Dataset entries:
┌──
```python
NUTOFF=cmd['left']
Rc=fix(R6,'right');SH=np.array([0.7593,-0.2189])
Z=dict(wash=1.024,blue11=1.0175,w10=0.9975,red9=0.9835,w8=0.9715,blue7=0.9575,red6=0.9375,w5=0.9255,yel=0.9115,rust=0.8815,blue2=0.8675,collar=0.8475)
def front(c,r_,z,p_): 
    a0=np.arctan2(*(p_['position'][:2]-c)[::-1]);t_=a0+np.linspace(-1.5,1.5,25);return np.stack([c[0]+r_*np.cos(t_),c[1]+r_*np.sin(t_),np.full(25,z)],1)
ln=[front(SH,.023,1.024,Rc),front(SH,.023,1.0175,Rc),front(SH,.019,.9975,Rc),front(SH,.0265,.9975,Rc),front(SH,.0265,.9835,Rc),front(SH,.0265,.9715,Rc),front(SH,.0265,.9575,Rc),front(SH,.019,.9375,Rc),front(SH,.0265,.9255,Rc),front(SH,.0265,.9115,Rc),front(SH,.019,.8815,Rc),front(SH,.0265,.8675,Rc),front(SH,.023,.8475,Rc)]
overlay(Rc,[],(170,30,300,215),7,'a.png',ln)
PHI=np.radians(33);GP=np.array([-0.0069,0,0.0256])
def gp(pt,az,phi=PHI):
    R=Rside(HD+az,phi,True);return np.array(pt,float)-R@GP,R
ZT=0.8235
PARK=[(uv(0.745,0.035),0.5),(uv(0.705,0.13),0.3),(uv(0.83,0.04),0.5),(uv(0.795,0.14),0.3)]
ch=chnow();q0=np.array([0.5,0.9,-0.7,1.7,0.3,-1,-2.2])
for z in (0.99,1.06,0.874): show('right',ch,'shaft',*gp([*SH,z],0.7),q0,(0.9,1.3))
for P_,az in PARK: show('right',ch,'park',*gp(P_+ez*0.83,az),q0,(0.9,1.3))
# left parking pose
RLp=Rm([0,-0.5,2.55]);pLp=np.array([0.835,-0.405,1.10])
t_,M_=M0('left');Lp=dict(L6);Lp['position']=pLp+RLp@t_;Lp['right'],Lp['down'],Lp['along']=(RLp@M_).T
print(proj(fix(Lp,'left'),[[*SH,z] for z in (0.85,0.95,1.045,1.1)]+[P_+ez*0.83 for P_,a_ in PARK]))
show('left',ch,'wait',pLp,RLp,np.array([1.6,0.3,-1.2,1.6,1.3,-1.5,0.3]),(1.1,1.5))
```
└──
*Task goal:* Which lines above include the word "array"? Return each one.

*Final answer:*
Rc=fix(R6,'right');SH=np.array([0.7593,-0.2189])
PHI=np.radians(33);GP=np.array([-0.0069,0,0.0256])
    R=Rside(HD+az,phi,True);return np.array(pt,float)-R@GP,R
ch=chnow();q0=np.array([0.5,0.9,-0.7,1.7,0.3,-1,-2.2])
RLp=Rm([0,-0.5,2.55]);pLp=np.array([0.835,-0.405,1.10])
show('left',ch,'wait',pLp,RLp,np.array([1.6,0.3,-1.2,1.6,1.3,-1.5,0.3]),(1.1,1.5))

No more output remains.